4- Sabor. La diferencia entre gusto y sabor está en el uso del olfato. De hecho, un ejercicio frecuente en una cata puede ser el taparse la nariz para activar únicamente el sentido del gusto. Cuando el olfato y el gusto se únen, surge lo que denominamos coloquialmente como el “sabor” del café.

5. Retronasal. La experiencia del sabor continúa con el retronasal, es decir, la sensación que deja el café en la parte de atrás de las fosas nasales una vez se ha bebido y que, sin embargo, también es posible sentir en la boca. Para acentuar aún más el sentido del gusto y el retronasal, lo habitual es aspirar con fuerza el café teniendo los dientes cerrados, lo que característicamente hace parecer que estamos “sorbiendo” el café.

6. Postgusto. Como su propio nombre indica, es la sensación que nos deja el café en la boca una vez lo hemos probado y escupido o tragado.

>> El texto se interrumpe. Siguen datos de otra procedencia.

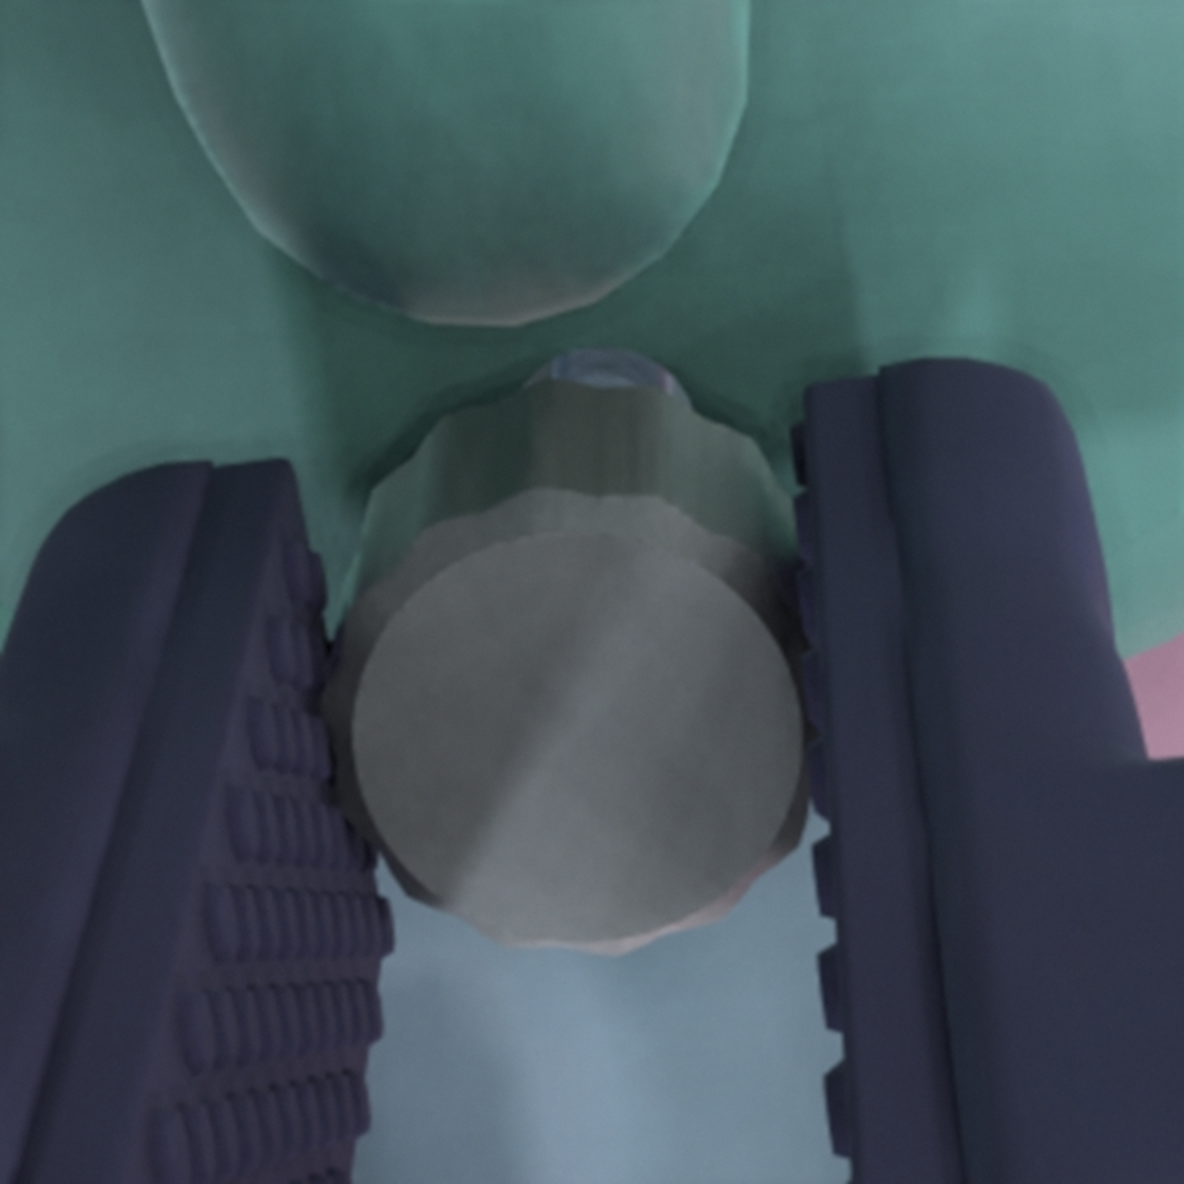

7. Cuerpo. Se entiende por cuerpo la textura y sensación de densidad que nos deja el café en la boca. Cuanto mayor sera la sensación de densidad, mayor diremos que es el cuerpo, este sería el caso de un café aceitoso, por ejemplo. Si sin embargo, lo notamos sin ninguna pesadez, como si fuese agua, entonces estaríamos ante un café con poco cuerpo y más ligero.

Manejo de tiempos

Antes de empezar, cabe recordar que no existen reglas fijas en cuanto a cómo debe realizarse la cata, aunque sí que existe cierto consenso en cuanto a algunos aspectos básicos como los tiempos y la temperatura.

-Antes de añadir el agua, y mientras el café recién molido está en seco, podemos oler cada una de las muestras que estén encima de la mesa.

-El cronómetro empieza a contar desde el primer segundo en el que se vierte agua sobre el primer café. Es importante recordar el orden de vertido para controlar bien los tiempos.

-Al minuto 4 o 5 ya es posible romper la primera costra, siguiendo siempre el orden de vertido del agua. Entonces es posible percibir su fragancia por primera vez.

-Una vez el café desciende a una temperatura de 60-70 grados, ya se puede empezar a catar. Aquí podremos apreciar el gusto, sabor, retronasal, postgusto y cuerpo.

-El café vuelve a catarse a 40 grados, momento en el que su acidez (en caso de tenerla) empezará a despertar.

-Finalmente, para terminar la cata, el café puede volver a probarse a 20 grados, únicamente para apreciar cualquier característica que anteriormente hayamos pasado por alto.